Situationships. I know far too many people in these. You care about someone, you think about them, you’re having great sex, you’re catching feelings but in order to protect yourself from seeming overly keen you continue seeing each other people to offset the energy. Then usually what happens is you get caught in this strange situationship purgatory where the person you like actually wants a relationship but is afraid to say it as well, you both get but hurt when you see each other flirt on the gram, they’re replaying your Snapchat’s endlessly trying to figure out whose male arm that is in the background leaning on your leg.

I once went on a first date where a guy felt it was okay to peruse through my texts and see what guys I’d been messaging, of course it was all fun and games until he saw there were of course, many other men in my messages, some friends, mostly friends in fact and the odd bit of flirty banter but no dick-pics or blackmail-able screen caps in sight. The whole situation turned sour very quickly and we both knew it wasn’t really going to go any further after that. He too had been hedging (with friends of mine) I later found out.

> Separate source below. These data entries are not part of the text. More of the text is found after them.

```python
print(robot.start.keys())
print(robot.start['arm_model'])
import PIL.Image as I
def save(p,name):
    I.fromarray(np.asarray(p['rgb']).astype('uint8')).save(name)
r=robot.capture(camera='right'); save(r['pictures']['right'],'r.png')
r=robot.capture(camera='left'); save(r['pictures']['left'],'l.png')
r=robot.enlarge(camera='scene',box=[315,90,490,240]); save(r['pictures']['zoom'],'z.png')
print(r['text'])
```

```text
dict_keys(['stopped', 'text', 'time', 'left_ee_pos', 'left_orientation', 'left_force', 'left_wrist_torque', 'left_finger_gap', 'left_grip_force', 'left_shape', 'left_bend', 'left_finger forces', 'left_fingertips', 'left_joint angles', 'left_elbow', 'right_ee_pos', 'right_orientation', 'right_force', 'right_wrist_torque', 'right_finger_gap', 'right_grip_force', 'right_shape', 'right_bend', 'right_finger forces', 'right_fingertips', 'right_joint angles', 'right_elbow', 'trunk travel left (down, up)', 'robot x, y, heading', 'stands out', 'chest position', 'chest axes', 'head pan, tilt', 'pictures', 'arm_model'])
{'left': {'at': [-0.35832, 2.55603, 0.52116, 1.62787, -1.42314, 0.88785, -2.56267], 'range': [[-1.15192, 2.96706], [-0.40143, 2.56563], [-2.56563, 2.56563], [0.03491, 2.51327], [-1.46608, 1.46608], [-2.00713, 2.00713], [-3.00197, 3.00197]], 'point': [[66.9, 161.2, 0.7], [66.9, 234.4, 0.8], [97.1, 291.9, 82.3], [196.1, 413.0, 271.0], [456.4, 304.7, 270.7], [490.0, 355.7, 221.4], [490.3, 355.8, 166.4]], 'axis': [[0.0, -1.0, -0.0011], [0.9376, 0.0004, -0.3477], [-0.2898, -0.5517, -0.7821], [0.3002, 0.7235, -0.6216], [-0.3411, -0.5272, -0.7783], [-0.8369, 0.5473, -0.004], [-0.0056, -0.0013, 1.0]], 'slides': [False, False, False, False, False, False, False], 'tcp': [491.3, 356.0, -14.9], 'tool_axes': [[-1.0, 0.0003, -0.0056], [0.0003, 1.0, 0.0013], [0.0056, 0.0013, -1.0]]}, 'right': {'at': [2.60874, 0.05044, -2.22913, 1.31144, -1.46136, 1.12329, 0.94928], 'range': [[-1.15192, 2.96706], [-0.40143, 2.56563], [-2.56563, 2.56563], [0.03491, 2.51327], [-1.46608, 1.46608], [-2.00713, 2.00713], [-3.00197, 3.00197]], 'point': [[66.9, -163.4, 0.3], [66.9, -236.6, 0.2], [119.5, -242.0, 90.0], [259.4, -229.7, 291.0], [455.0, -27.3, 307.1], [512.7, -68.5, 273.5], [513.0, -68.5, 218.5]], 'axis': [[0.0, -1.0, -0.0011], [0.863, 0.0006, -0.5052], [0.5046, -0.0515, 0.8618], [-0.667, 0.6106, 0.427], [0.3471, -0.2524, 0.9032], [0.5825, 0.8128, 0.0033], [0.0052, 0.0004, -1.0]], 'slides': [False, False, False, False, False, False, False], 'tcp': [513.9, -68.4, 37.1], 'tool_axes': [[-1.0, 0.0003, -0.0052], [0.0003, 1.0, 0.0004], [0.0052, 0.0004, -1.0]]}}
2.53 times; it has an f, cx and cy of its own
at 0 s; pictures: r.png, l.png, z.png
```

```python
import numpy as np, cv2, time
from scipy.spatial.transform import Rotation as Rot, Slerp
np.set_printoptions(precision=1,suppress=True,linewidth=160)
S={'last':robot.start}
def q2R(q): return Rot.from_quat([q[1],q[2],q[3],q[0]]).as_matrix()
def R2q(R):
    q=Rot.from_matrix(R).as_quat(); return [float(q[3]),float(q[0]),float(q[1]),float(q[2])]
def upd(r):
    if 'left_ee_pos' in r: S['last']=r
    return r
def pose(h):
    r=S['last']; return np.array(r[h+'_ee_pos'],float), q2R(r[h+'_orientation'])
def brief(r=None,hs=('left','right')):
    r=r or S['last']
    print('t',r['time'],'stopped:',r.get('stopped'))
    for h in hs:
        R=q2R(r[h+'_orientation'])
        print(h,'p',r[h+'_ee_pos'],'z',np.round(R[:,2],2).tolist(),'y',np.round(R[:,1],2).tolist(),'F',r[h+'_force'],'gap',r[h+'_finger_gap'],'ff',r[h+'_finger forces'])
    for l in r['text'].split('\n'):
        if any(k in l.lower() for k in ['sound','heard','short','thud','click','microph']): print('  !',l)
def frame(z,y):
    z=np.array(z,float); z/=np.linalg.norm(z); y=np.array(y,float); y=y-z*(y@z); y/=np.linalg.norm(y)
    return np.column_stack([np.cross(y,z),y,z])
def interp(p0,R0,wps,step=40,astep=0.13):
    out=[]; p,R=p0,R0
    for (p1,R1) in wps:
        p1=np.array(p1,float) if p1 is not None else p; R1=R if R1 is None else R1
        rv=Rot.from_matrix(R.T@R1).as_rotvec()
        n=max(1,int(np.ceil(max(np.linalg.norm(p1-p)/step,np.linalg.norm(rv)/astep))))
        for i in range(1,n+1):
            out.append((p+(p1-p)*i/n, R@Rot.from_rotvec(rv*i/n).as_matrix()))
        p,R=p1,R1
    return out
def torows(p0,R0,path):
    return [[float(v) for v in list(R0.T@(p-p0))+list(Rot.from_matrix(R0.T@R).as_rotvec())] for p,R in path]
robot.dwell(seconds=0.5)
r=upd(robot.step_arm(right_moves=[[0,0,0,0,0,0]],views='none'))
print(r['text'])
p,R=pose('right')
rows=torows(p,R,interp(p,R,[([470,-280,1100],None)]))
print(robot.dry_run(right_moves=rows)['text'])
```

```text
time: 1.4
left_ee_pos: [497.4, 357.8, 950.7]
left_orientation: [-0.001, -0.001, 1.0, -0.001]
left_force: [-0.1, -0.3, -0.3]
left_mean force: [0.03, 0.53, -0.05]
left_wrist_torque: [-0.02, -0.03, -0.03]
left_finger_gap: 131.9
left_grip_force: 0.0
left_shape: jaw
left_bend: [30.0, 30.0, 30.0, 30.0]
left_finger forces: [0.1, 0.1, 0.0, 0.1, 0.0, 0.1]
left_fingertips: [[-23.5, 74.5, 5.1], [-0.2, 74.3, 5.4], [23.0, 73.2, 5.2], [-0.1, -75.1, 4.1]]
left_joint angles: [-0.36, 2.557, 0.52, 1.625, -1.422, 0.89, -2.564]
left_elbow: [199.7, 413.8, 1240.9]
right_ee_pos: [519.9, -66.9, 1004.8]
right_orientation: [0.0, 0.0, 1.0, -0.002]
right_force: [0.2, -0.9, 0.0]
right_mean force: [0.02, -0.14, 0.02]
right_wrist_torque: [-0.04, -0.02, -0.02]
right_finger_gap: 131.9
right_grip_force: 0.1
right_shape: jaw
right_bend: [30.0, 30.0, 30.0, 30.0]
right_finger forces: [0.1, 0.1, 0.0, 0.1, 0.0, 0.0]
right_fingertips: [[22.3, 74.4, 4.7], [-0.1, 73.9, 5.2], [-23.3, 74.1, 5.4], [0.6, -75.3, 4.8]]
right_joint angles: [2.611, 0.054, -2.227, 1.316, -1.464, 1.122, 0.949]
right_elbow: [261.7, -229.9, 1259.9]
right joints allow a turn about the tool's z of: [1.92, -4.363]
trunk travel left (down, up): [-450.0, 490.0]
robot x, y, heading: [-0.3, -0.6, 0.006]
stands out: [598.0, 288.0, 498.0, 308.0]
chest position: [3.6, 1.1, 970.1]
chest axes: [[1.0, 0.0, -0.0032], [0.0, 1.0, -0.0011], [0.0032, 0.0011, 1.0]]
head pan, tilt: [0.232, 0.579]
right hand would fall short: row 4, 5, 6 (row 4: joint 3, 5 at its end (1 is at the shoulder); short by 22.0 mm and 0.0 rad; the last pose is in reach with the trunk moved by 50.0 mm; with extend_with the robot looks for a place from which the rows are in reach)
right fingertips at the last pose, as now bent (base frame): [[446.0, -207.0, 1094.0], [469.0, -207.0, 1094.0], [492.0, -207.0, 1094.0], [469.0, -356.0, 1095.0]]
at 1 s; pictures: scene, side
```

And this is where age-old double standards come in to play; in the famed words of Lil Kim: “If a guy have three girls then he’s the man. He can give her some head, then sex her raw, if a girl do the same then she’s a whore.” Us girls have to hedge silently and discretely for fear of being deemed a scarlet woman and not wifey material, but a guy can feel free to flex on social media or at the club with three or four girls while the girl he’s seeing is stood in the same room. Girl’s aren’t entirely innocent, we just conduct ourselves differently. If we like you, we’ll want to be around you irrespective of our knack for hedging, and if you invest some time, the other options will naturally get dropped.